Adamlığını oturduğu koltuğa borçlulara gelsin bu ayki yazımız. Aslında çevrenizde hiç de yabancı olmadıklarınızdır bunlar. Onlara bahşedilen koltukları sayesinde kendilerini “bir şey” sanarlar. Oysaki gördükleri hürmet ve saygı sadece o makamadır.
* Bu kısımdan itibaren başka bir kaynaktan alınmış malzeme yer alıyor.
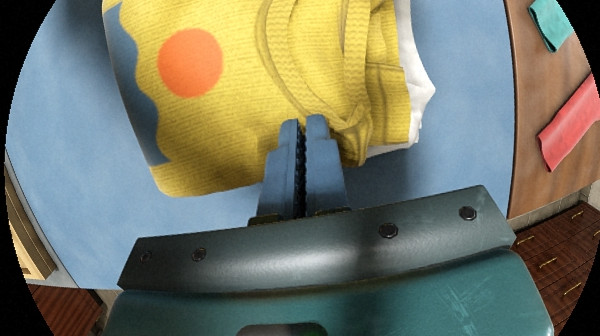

Milletimiz makamlara her daim saygılı olmuştur, işgal edeni hak etmese bile. Lakin her işgal bir sürece tabidir. Makamını hak edenle etmeyenin ayrışmasını sağlar bu sürenin bitişi. Makamı hakkı ile dolduranlar, süresi bitse de hep güzel yad edilir. Makamı işgal edenlerin ise süre sonunda suratına dahi bakılmaz. 12 yıllık dergi yayıncılığı ve daha önceki işlerimin de verdiği tecrübeler sayesinde sayısız müdür, genel müdür, daire başkanları, belediye başkanları ve hatta bakanlar ile görüşme fırsatım oldu. Görüşme imkanı bulduklarım içerisinde bulunduğu makamı hakkıyla yönetenler olsa da, maalesef çok fazlası sadece işgal ediyordu. Belki de bu ülkenin en yegane sorunu işte bu tabanda başlıyor!
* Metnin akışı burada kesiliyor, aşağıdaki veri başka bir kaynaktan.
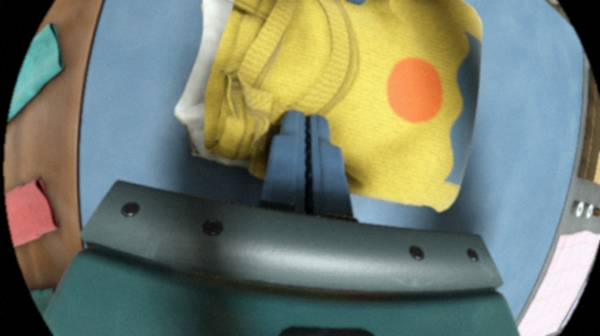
Onlara acıyorum, yazık! Geleceği göremeyecek kadar acizler. Koltuklarına kurulup koltukları kabaran o zavallıların geleceğini gördükçe acımaktan başka ne yapabilirim ki maalesef. Gün gelecek kendilerinden önce o makamı bırakanlar gibi, sürelerinin sonuna gelecekler. İşte o günden sonra asıl ne olduklarını öğrenecekler.
En büyük zenginliktir, ardından güzel sözler duyacağın bir insan olmak. Ve en çok makamı sonrasında dahi hürmet gören insanlara gıpta ediyorum. Ne güzel insanlardır onlar, çünkü onlar asla etiketlerine kanmamışlardır.